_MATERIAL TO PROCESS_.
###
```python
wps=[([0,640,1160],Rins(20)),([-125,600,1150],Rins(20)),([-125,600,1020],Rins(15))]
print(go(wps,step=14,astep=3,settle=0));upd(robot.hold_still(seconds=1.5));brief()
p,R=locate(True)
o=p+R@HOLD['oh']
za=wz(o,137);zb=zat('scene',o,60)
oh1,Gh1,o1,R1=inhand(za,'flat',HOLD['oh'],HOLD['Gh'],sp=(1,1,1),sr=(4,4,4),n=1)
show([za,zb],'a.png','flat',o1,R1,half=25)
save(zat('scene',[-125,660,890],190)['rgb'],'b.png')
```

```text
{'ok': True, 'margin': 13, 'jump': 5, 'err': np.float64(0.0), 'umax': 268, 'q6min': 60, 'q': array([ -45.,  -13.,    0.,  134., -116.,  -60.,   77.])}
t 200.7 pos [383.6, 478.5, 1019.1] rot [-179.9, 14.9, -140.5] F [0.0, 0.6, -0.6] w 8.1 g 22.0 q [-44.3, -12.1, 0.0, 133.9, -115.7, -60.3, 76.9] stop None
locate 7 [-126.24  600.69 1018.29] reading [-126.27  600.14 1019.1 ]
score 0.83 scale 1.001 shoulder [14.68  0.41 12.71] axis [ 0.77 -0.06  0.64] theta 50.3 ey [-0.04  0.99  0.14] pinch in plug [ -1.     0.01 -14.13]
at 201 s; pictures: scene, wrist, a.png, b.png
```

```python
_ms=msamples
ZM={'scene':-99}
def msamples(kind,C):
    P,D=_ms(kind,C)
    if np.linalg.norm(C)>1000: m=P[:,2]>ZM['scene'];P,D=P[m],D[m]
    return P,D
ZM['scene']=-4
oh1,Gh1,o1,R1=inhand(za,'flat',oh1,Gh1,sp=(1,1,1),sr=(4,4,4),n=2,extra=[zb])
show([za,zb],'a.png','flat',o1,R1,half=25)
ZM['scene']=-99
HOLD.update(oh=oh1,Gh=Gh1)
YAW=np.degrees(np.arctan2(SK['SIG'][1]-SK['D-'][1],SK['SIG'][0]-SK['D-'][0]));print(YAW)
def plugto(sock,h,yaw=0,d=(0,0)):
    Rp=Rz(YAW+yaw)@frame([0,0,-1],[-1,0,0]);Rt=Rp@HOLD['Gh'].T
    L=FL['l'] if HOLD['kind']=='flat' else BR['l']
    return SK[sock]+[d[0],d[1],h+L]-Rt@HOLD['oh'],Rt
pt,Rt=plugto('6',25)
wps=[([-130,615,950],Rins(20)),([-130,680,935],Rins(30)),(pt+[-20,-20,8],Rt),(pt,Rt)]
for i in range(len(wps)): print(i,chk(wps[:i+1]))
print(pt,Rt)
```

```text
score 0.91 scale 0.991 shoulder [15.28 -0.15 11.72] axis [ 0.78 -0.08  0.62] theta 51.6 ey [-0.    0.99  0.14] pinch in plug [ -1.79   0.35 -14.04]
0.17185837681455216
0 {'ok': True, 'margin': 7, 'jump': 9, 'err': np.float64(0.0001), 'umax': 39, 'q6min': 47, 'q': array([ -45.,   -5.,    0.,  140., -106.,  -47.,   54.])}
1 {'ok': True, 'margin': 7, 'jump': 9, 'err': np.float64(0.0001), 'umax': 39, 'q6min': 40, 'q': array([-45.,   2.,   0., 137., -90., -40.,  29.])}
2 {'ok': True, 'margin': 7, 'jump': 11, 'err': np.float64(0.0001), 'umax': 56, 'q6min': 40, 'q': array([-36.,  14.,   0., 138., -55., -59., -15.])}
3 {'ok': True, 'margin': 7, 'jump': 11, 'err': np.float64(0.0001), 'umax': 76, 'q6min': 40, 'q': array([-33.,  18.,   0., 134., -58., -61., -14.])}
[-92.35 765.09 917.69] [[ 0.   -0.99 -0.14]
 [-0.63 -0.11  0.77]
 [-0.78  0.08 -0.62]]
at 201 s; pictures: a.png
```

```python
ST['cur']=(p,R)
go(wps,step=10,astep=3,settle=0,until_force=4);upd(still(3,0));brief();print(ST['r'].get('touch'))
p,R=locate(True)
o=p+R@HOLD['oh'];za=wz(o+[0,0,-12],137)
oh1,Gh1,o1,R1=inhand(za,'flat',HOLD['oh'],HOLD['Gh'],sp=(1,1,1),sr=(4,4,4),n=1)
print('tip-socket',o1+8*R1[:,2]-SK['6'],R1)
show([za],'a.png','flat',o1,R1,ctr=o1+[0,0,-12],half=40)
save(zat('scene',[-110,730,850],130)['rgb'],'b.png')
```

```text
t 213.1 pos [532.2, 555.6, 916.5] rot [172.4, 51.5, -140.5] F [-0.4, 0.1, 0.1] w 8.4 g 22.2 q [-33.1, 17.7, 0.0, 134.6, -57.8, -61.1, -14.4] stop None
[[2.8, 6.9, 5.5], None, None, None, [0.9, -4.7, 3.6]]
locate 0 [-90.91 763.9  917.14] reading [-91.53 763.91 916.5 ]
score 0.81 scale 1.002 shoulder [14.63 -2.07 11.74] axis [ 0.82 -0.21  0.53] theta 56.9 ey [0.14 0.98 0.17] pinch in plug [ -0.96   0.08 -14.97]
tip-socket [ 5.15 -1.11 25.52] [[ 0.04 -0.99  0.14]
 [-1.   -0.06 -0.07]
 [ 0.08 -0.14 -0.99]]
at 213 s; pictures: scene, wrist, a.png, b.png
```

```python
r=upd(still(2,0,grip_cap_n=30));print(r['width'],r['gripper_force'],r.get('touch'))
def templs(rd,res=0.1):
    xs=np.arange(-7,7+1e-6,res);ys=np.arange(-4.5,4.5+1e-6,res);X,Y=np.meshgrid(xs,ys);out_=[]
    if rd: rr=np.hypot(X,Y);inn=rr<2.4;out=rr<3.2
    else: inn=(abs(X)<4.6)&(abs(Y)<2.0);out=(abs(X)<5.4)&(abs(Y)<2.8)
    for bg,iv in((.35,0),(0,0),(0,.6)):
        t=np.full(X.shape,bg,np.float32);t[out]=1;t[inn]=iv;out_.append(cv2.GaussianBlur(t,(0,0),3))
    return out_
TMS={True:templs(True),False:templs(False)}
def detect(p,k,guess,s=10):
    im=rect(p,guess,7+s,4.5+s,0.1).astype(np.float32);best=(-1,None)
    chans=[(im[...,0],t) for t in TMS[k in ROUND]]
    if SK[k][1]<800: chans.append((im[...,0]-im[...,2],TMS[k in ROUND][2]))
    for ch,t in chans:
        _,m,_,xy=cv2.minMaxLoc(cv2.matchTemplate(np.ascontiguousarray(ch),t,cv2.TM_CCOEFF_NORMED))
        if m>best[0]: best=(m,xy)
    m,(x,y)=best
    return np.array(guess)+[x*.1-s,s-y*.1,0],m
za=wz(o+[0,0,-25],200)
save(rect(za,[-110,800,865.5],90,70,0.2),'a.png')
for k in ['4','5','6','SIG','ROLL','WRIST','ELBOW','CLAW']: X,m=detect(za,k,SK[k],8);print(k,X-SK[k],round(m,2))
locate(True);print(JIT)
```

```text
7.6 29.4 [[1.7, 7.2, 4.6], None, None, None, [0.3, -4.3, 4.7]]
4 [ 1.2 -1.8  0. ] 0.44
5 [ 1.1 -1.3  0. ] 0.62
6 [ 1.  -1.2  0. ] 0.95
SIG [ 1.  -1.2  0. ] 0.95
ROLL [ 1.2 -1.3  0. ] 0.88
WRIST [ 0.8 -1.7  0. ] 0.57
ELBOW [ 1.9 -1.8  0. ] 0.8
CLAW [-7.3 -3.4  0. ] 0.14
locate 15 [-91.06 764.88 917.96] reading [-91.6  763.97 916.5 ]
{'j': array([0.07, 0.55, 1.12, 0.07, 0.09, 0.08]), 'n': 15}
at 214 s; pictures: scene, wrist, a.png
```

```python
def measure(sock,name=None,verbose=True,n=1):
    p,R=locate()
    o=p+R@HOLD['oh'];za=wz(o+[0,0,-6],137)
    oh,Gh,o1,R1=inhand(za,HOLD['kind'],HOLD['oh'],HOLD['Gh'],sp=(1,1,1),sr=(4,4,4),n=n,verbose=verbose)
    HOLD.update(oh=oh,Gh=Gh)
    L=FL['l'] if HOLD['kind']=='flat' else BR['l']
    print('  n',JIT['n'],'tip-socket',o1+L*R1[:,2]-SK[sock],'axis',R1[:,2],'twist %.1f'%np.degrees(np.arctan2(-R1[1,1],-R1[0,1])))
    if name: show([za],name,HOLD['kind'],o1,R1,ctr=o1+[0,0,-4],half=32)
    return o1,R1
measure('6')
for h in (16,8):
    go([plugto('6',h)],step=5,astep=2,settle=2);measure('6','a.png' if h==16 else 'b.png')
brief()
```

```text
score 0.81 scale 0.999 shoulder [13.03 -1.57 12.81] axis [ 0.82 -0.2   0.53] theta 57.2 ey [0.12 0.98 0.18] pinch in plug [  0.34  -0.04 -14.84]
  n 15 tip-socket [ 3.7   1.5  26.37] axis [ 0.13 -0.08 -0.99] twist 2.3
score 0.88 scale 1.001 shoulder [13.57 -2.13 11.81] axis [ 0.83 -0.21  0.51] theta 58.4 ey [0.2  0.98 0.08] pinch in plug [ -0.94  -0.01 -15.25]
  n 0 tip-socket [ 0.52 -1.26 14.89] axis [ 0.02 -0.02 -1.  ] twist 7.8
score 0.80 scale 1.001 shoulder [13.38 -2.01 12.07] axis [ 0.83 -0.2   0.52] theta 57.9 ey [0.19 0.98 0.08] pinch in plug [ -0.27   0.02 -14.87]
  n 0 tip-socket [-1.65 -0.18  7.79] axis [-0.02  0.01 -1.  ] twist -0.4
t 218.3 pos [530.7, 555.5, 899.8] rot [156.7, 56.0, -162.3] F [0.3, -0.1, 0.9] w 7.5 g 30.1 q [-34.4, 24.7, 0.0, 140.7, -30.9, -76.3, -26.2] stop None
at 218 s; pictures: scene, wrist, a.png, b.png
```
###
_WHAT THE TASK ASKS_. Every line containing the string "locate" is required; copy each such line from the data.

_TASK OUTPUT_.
p,R=locate(True)
locate 7 [-126.24  600.69 1018.29] reading [-126.27  600.14 1019.1 ]
p,R=locate(True)
locate 0 [-90.91 763.9  917.14] reading [-91.53 763.91 916.5 ]
locate(True);print(JIT)
locate 15 [-91.06 764.88 917.96] reading [-91.6  763.97 916.5 ]
    p,R=locate()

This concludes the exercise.